Instead, it was always just Fräthk, or occasionally, the organization, which Emilia had eventually come to realize referred to both Fräthk’s specific branch of the criminal organization they belonged to, as well as the organization as a whole. Odd, for there to be no differentiation in her words, although, perhaps it was simply the result of the girl’s distance from the organization, leading her to not really seeing them as different entities?

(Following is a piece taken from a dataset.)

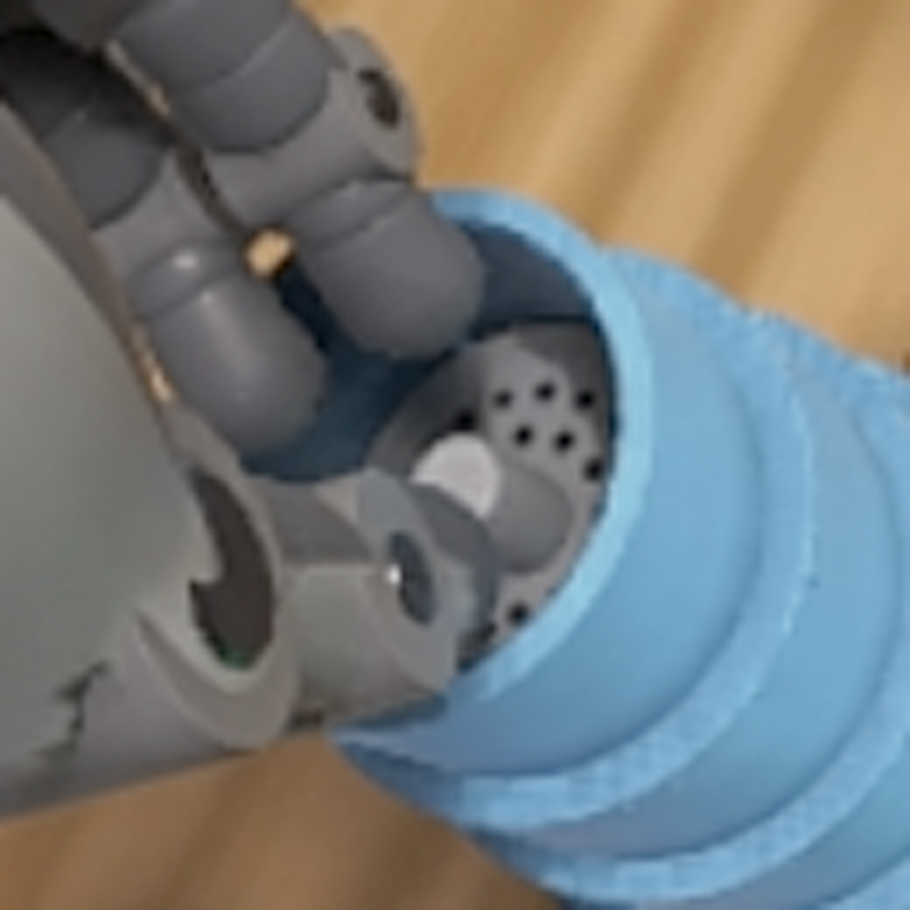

Emilia had no idea, but it was something to keep in mind—this question of whether viewing them as the same thing were limited to Clemence, or if others felt the same way. If she had a moment with Jerrial, she’d ask. As it was, she didn’t want Clemence to feel as though her perspective and beliefs about the organization her family was part of were being questioned—who knew if she would take offence, the way so many teenagers seemed to, when their knowledge of the world was claimed to be wrong. Worse, it could sadden the girl, who, despite her black knot, clearly felt something about her not being welcome within Fräthk’s part of the organization—possibly the organization as a whole.

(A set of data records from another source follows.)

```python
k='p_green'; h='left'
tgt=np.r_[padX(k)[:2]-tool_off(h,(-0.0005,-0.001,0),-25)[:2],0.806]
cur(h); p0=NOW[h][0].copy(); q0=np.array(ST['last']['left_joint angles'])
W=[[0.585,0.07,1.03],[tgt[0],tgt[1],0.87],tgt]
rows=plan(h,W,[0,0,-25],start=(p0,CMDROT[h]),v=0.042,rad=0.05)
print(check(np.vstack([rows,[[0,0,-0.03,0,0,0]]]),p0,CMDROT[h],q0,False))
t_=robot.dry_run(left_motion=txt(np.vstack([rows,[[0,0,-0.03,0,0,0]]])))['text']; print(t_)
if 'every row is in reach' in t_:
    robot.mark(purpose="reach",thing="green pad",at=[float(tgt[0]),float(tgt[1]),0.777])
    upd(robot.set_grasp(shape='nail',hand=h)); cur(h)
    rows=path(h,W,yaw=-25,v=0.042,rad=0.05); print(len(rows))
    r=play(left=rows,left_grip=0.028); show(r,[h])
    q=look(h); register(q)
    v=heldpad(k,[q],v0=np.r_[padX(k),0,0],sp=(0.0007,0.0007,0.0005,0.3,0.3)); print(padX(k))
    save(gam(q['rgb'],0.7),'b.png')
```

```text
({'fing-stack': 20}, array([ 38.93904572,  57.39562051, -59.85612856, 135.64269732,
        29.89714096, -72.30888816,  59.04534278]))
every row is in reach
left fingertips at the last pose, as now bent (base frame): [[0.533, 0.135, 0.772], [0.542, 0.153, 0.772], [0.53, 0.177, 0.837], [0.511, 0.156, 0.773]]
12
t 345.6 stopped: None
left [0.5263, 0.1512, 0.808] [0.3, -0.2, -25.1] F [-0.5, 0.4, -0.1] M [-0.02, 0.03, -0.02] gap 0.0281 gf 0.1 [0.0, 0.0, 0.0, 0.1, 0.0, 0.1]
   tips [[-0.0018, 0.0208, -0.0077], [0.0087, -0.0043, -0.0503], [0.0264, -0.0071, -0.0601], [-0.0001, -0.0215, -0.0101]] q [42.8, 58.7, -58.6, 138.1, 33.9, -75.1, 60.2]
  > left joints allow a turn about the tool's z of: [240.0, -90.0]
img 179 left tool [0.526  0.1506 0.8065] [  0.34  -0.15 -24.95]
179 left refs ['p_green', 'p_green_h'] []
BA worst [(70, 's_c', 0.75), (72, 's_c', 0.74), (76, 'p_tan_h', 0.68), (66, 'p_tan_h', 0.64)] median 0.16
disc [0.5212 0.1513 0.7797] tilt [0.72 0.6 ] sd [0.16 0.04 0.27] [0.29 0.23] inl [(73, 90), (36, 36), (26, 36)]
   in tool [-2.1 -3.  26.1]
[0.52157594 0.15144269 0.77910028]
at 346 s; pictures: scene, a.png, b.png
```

Again, it had been a little unclear, especially as the teenager had constantly been slipping slang into their conversation. Emilia might have been speaking Lüshanian and a handful of other languages since she was small, but some of the slang being thrown her way was just… what even was it!?

It felt like a reversal of her own days as a teenager and young adult, but not nearly as bad—after all, she and her friends had signs and Baalphorian slang and slang from the various Free Colonies she visited to torture the adults of their lives with. This was nothing, and after hearing a word a few times, Emilia was more or less able to grasp the meaning, if not the origin, of whatever words Clemence was using. Still, it did mean some things were being lost in translation.

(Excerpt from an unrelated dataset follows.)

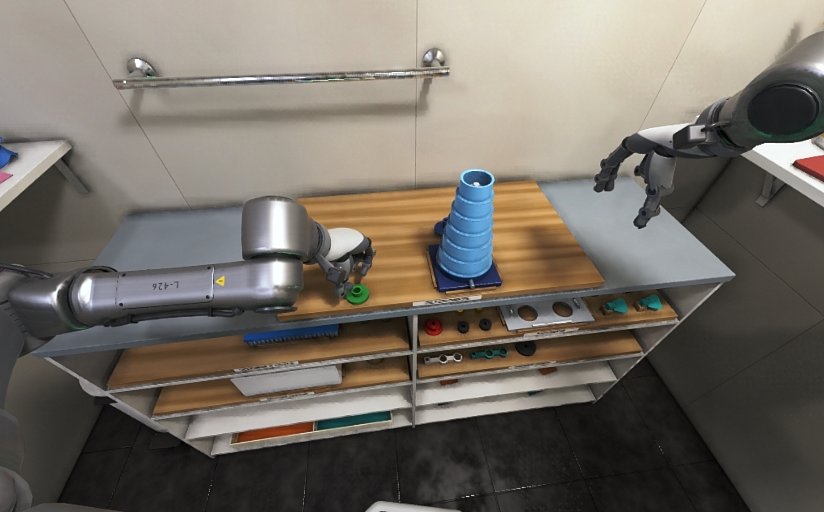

At the very least, she was doing better than the constantly confused Jerrial and Vern, the latter having warmed up to the teenager a bit, after she’d agreed to Emilia’s condition to coming with them: she couldn’t attack any of their allies without a reason that Emilia would consider reasonable—and wasn’t it interesting that the girl seemingly had no concept of the fact that many black knots based their own mortality on that of their friends and loved ones.

Some part of their trek down had also been consumed with discussion of that: what sort of situations Emilia would consider attacking allies acceptable. The reactions to her responses had been mixed: Clemence had been disappointed that there were so few situations where killing allies outright was acceptable; Vern had been horrified that she thought it acceptable to knock people out if they were even giving vibes that they might be betraying them; Jerrial had told her he mostly agreed with her opinions, which led back to Vern being horrified with him as well.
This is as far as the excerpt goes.